Many intracellular bacterial pathogens can survive and grow inside the macrophages. Macrophages needs to be activated by TH1 cells to deal with the pathogens. When mø’s are activated they are cleared by all bacteria that might live inside them (mycobacteria).
How bacteria cause disease?
Bacteria have to be able to colonize host at mucosal surfaces and adherer to host. The pathogen needs to get nutrients and counter act host defence. This is done by contact/entry, conisation and replication, before transmitting to new host. To adhere avidly to host cells and tissues some bacteria have developed special pili that allow attachment (so they are not flushed away- eg. Urinary tract). Adhesion is hard for the bacteria and it often needs a virus first to kill the cilia (cant bind to cilia) for then to attack as a secondary bacterial infection.

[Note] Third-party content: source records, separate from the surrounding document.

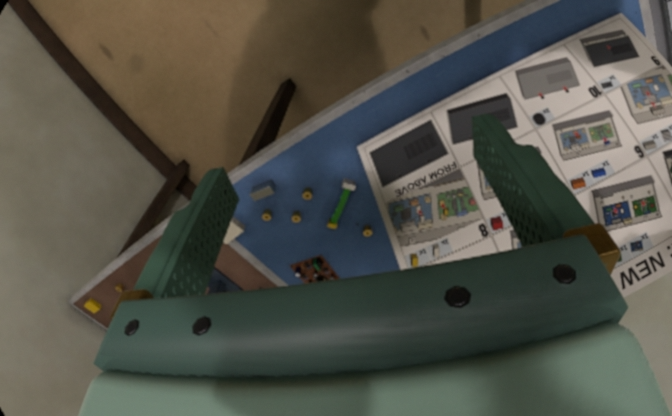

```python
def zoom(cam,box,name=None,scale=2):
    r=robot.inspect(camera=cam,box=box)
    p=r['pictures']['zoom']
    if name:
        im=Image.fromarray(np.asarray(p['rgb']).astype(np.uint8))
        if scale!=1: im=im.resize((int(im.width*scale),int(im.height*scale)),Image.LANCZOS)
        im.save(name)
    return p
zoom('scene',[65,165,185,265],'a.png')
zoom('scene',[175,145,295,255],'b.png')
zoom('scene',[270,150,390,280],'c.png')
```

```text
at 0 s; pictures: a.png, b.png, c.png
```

The pili attach to mucous( where they replicate at high rate that beats out rate they are flushed) or bind to chards or surface proteins or extracellular matrix proteins. The bacteria needs to bind to the host tissues and resist defences. This is done by two ways extracellular vs intracellular mechanisms.

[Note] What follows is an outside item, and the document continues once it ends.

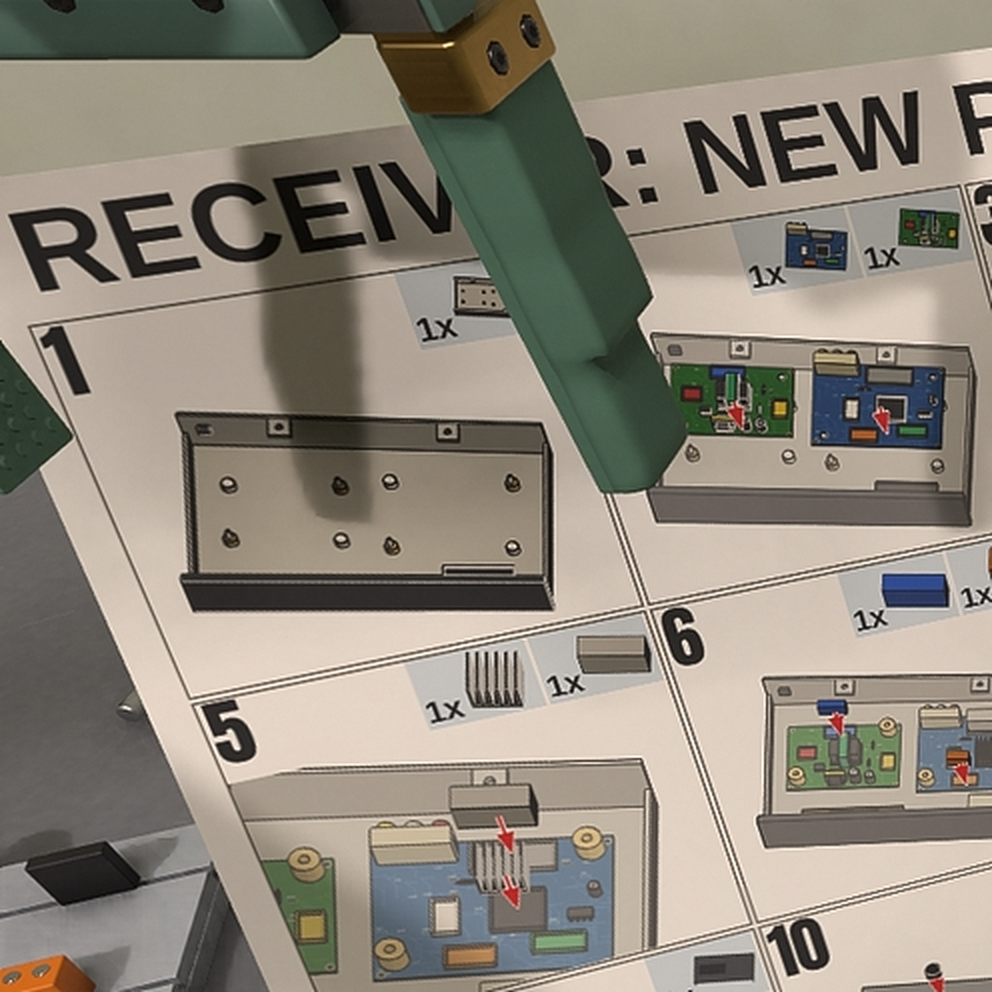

Extracellular consist of 1) adhestion, 2) anti phagocytic factors like a capsule that often consist of polysaccharides. This capsule will resist complement cascade and is often non immunogenic because if might have host components. The capsule might have surface proteins or toxins that prevents it from being phagocytosed. Exotoxis are toxic proteins that affect phagocytes, chemotaxis and degranulation. 3) nutrient acquisition systems like iron & infecton. Iron is needed for the bacteria to grow. If there are low Fe in the environment the bacteria can starve and therefore they have special adaptive systems to overcome this. Sidephores are made that have higher affinity for Fe and capture Fe from lactoferrin. Or TF or LF binding protein that bind lactoferrin or transferring to the surface of itself for then to pull Fe off and into the bacteria.
Intracellular pathogens invade cells, modify intracellular environment, counter intracellular defences and aquire nutrients. Some will evade the system by getting inside and living inside the macrophages. This is beneficial because macrophages are long lived (compared to neutrophils), mobile and have a rich nutrient supply. Once inside the macrophage they escape the phagosome. Some inhibit phagolysosome fusion and coxiella is even able to live inside the phagolysosome. C5a is a peptidase, a protein that interrupts the complement cascade. Some bacteria also produce different proteins that kill neutrophils. M protein on the surface of the capsule of the bacteria is very variable and will avade the host even when they have mounted a humoral response (memory) because it might infect with a different M type strain thereby evading the memory antibodies.